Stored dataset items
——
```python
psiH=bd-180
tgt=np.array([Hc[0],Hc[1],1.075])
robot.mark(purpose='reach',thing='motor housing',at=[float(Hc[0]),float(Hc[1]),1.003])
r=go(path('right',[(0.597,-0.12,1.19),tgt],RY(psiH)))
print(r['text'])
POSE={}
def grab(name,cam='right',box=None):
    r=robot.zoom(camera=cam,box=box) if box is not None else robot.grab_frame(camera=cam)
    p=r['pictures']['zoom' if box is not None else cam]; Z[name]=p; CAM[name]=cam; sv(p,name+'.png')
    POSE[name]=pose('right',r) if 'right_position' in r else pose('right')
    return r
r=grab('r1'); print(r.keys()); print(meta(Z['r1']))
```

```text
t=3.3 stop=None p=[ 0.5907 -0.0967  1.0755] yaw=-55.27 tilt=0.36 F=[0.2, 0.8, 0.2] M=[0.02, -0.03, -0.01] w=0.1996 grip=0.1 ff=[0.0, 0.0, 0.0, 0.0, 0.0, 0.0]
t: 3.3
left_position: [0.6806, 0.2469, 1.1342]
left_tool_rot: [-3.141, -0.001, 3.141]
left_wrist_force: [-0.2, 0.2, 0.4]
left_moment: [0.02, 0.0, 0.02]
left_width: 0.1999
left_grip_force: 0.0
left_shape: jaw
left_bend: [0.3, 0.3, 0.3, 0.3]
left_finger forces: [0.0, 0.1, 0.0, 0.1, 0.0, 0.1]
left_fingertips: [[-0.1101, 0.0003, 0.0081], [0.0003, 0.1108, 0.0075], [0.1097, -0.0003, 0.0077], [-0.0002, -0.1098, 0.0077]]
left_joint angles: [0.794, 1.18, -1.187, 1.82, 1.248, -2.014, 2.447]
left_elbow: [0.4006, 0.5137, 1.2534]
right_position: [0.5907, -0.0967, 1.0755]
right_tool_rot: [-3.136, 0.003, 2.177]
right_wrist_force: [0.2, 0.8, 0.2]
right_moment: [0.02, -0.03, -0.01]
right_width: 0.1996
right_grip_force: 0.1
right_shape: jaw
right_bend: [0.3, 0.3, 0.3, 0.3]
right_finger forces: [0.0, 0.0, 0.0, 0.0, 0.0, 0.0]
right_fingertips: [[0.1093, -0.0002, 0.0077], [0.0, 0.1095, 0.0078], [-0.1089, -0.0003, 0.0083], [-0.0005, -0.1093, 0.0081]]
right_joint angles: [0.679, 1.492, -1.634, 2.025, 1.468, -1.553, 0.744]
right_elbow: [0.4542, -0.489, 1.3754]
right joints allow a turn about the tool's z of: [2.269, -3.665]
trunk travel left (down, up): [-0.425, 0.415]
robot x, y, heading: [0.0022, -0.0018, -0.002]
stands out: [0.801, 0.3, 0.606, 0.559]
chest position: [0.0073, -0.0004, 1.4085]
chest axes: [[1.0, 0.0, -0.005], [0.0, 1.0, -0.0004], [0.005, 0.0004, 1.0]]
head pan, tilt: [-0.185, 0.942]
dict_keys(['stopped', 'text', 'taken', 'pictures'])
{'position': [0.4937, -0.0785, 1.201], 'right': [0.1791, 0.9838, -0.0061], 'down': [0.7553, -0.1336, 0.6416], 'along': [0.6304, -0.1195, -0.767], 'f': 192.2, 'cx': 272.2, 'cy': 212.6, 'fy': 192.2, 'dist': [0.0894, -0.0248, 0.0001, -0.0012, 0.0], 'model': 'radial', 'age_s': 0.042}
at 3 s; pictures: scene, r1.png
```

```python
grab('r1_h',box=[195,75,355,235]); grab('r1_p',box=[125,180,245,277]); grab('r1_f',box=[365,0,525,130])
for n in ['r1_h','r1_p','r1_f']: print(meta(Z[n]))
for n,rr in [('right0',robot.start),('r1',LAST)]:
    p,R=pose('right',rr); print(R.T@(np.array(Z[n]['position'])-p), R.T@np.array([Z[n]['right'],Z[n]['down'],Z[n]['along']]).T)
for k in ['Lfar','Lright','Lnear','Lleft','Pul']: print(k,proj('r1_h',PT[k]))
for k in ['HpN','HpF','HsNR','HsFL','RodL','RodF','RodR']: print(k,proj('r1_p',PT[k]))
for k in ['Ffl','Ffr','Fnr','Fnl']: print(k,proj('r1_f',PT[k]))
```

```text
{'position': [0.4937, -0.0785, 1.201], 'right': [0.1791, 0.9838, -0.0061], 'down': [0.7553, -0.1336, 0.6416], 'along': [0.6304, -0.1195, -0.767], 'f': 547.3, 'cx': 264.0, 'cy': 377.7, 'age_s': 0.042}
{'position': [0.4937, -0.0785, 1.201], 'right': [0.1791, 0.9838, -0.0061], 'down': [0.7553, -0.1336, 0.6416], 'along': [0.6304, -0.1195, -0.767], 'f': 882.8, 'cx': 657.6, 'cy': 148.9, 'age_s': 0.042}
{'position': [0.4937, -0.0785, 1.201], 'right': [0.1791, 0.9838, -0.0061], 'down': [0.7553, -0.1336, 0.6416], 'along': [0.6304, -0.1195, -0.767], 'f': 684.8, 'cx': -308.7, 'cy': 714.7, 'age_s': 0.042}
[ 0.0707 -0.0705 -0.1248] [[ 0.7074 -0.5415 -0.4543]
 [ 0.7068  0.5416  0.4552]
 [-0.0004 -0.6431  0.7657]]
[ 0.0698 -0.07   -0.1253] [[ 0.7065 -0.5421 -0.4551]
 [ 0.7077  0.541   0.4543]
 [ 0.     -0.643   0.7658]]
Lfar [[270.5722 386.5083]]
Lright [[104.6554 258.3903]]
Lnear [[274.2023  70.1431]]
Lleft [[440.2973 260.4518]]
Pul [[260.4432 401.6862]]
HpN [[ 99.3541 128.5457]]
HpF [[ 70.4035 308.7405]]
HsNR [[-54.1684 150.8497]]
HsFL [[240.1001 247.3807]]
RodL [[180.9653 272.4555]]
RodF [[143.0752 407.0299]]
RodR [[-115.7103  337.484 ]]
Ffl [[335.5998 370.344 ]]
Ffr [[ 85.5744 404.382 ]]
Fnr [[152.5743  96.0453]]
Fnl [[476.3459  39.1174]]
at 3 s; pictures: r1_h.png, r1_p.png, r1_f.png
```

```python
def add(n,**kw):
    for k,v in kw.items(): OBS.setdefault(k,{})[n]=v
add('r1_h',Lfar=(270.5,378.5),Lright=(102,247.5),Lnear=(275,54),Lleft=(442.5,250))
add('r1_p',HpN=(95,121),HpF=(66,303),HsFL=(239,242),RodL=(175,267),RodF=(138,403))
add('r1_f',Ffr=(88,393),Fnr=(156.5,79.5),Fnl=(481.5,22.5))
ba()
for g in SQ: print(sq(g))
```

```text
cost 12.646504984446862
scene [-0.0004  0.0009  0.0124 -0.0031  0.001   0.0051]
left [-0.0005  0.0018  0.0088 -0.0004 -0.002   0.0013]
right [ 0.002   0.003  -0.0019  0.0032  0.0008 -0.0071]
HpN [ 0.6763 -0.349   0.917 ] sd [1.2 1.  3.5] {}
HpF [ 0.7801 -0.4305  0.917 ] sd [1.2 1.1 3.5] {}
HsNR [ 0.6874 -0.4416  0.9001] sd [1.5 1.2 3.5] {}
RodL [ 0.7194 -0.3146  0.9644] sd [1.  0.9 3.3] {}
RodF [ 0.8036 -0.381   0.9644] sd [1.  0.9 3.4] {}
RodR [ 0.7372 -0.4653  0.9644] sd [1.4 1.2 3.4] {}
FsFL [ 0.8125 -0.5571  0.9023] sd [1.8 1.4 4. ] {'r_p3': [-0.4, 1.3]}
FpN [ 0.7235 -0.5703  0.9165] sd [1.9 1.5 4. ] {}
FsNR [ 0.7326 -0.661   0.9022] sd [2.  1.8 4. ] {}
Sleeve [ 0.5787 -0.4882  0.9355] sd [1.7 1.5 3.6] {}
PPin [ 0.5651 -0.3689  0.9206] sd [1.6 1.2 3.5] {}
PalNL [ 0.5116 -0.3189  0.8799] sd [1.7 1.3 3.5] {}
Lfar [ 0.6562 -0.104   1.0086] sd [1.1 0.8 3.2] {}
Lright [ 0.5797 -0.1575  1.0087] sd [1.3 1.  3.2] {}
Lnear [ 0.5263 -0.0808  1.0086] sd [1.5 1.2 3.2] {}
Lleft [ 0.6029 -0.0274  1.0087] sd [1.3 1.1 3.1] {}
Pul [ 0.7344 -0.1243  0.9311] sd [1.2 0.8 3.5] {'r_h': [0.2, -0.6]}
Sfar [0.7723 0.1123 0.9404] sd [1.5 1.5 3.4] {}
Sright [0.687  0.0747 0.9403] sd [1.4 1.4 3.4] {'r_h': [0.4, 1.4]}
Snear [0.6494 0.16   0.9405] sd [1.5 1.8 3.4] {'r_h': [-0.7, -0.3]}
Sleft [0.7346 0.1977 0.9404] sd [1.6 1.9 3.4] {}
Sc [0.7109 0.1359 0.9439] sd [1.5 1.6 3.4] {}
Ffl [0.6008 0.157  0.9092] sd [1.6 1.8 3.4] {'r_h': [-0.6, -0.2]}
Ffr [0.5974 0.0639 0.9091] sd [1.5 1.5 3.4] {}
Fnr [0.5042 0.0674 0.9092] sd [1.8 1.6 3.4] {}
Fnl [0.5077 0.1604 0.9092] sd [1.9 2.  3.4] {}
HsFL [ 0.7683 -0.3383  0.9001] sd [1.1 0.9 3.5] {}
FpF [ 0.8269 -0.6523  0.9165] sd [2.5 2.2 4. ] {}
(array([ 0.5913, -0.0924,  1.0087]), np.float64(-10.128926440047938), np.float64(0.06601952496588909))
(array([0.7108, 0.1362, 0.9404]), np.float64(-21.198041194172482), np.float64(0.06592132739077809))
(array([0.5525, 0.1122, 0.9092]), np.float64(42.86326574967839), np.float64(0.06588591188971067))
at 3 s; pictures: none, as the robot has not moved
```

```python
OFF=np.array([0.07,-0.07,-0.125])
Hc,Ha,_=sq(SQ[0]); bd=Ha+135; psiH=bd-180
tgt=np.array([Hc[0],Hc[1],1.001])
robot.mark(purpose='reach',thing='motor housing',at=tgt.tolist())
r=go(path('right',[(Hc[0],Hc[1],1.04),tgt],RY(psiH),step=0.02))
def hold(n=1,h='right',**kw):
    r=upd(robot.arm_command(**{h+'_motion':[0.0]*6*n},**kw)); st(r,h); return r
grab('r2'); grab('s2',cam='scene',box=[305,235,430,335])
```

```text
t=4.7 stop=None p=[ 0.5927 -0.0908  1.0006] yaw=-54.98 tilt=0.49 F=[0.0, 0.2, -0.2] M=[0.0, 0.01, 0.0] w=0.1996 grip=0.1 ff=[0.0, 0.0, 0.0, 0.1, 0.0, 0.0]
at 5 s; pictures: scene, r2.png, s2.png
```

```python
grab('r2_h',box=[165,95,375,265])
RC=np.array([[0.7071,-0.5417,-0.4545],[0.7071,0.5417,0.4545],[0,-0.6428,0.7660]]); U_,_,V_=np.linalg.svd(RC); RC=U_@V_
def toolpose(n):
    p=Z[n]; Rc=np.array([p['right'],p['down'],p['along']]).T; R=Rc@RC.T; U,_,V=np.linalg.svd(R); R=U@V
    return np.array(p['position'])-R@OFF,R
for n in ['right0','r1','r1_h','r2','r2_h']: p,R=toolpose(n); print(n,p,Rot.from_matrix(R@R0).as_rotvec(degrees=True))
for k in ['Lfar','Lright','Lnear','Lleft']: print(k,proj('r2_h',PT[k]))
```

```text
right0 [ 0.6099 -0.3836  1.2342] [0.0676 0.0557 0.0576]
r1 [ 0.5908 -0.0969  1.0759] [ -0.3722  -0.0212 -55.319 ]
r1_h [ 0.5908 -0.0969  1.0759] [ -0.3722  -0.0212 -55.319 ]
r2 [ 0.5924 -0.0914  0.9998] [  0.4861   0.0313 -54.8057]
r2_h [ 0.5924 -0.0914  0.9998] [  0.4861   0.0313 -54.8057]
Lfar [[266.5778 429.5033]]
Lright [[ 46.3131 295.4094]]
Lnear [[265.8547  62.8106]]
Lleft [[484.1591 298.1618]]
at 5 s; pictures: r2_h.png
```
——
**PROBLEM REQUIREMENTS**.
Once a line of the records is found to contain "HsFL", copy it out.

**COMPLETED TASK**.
for k in ['HpN','HpF','HsNR','HsFL','RodL','RodF','RodR']: print(k,proj('r1_p',PT[k]))
HsFL [[240.1001 247.3807]]
add('r1_p',HpN=(95,121),HpF=(66,303),HsFL=(239,242),RodL=(175,267),RodF=(138,403))
HsFL [ 0.7683 -0.3383  0.9001] sd [1.1 0.9 3.5] {}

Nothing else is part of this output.